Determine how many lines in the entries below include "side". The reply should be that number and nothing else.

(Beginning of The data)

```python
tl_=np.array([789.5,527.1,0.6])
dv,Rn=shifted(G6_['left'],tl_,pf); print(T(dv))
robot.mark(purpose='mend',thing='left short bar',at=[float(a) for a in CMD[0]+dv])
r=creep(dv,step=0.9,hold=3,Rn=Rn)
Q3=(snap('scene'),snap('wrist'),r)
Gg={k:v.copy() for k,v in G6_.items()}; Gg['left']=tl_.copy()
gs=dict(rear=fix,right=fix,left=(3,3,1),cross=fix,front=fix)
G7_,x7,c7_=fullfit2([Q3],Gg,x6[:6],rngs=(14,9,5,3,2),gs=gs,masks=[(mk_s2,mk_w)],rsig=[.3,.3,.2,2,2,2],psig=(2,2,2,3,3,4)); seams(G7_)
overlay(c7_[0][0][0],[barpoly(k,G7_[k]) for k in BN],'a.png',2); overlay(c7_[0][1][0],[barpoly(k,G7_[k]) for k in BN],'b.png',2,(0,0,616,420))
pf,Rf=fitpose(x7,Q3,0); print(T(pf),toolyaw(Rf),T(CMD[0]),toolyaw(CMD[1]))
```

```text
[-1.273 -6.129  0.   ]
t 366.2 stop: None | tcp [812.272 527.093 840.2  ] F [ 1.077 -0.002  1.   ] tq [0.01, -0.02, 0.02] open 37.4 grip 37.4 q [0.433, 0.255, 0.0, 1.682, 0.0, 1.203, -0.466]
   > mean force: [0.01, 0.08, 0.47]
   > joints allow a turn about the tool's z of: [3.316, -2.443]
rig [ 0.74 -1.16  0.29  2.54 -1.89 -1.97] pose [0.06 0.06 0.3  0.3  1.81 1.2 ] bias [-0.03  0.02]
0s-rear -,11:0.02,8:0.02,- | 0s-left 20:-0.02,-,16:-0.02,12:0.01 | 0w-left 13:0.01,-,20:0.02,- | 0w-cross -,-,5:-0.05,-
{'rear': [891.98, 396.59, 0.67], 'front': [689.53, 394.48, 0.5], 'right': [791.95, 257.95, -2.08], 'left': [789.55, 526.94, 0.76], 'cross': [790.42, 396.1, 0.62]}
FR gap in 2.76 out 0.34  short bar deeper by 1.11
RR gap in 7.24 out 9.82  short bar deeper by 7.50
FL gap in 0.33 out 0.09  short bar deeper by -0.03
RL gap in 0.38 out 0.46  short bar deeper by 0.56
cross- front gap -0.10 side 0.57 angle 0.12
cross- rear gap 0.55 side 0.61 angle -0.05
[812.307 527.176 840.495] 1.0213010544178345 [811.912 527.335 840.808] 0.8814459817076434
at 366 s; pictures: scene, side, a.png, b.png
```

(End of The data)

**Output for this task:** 3